Contoh lain dalam tawar-menawar di pasar
Misalnya,
pemakaian ragam baku akan menimbulkan kegelian, keheranan, atau kecurigaan.
Akan sangat ganjil bila dalam tawar -menawar dengan tukang sayur atau tukang
becak kita memakai bahasa baku seperti ini.
·
Berapakah Ibu mau menjual tauge ini?
·
Bang Becak bersedia mengantar saya ke Pasar Tanah
Abang dan berapa ongkosnya?
Contoh di
atas adalah contoh bahasa Indonesia yang baku dan benar, tetapi tidak baik dan
tidak efektif karena tidak cocok dengan situasi pemakaian kalimat-kalimat itu.

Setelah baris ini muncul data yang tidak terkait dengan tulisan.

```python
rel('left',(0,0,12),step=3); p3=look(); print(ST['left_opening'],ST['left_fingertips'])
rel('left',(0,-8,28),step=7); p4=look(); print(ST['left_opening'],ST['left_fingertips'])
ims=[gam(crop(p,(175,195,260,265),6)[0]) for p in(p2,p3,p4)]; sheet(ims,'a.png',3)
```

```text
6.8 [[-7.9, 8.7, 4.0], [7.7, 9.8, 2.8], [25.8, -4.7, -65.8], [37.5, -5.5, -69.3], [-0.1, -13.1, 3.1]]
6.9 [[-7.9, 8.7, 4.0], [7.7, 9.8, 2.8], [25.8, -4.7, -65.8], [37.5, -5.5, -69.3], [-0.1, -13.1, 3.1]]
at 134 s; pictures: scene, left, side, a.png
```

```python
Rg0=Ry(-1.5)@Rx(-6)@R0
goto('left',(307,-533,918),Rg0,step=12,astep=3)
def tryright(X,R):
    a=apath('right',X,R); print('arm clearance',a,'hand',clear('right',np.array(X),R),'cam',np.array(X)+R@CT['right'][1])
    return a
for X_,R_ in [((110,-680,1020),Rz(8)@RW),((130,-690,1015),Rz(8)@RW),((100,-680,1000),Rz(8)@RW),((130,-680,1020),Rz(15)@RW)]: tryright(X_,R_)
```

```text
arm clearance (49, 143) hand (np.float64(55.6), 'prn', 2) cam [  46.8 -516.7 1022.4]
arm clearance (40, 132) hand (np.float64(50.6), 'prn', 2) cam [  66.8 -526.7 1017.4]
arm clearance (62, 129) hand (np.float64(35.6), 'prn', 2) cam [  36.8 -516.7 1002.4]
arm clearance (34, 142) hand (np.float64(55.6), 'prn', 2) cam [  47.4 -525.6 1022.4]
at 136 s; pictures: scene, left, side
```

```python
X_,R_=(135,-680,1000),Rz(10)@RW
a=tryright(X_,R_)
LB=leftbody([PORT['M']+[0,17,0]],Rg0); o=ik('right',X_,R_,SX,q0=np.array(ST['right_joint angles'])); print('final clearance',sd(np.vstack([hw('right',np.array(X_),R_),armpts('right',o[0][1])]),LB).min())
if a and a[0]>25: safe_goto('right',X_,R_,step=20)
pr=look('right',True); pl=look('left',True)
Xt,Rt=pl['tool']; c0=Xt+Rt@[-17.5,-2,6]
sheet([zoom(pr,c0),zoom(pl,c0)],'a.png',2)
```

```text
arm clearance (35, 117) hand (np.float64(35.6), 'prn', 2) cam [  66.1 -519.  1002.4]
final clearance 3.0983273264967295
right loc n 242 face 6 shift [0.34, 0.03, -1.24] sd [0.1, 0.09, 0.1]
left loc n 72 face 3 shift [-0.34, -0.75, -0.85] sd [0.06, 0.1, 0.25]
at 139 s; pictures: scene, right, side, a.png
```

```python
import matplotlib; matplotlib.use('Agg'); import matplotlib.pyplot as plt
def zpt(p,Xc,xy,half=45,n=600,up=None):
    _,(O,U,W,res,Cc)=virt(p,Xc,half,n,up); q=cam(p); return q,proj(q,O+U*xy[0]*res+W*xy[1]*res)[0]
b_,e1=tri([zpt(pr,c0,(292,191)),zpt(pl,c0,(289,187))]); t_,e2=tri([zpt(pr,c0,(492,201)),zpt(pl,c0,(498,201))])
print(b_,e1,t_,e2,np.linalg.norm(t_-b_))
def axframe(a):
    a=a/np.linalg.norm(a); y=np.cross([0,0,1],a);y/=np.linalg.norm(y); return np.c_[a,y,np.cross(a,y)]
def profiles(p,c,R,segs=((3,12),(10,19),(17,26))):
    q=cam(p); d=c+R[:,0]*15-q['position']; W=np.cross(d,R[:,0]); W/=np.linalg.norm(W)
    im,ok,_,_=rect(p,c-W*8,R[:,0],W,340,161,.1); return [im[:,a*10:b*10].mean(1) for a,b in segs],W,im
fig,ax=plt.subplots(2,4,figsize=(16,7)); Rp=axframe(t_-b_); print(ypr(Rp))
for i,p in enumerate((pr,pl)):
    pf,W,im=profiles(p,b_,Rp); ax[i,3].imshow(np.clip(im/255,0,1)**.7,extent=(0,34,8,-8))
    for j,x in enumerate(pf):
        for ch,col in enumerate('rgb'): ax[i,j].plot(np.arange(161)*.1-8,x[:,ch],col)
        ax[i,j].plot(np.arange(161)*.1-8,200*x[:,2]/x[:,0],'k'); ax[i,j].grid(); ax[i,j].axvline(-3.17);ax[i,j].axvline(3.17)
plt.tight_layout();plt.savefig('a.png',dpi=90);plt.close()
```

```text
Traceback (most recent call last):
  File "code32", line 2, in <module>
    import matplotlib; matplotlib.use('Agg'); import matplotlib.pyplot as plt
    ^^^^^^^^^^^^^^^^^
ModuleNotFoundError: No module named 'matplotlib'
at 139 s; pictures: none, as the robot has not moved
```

Untuk situasi seperti di atas, kalimat (3) dan (4) berikut akan lebih tepat.
·
Berapa nih, Bu, tauge nya?
·
Ke Pasar Tanah Abang, Bang. Berapa?
Paragraph
dibawah ini cuplikan gaya bahasa yang dipakai sesuai dengan EYD dan menggunakan
bahasa baku atau bahasa ilmiah bukan kata popular dan bersifa objektif, dengan
penyusunan kalimat yang cermat.
”Dalam
paradigma profesionalisme sekarang ini, ada tidaknya nilai informative dalam
jaring komunikasi ternyata berbanding lurus dengan cakap tidaknya kita menulis.
Pasalnya, selain harus bisa menerima, kita juga harus mampu memberi. Inilah
efek jurnalisme yang kini sudah menyesaki hidup kita. Oleh karena itu, kita pun
dituntut dalam hal tulis-menulis demi penyebaran informasi. Namun persoalannya,
apakah kita peduli terhadap laras tulis bahasa kita. Sementara itu, yakinilah,
tabiat dan tutur kata seseorang menunjukkan asal-usulnya, atau dalam penegasan
lain, bahasa yang kacau mencerminkan kekacauan pola pikir pemakainya. Buku ini
memperkenalkan langkah-langkah pragmatic yang Anda perlukan agar tulisan Anda
bisa tampil wajar, segar, dan enak dibaca.”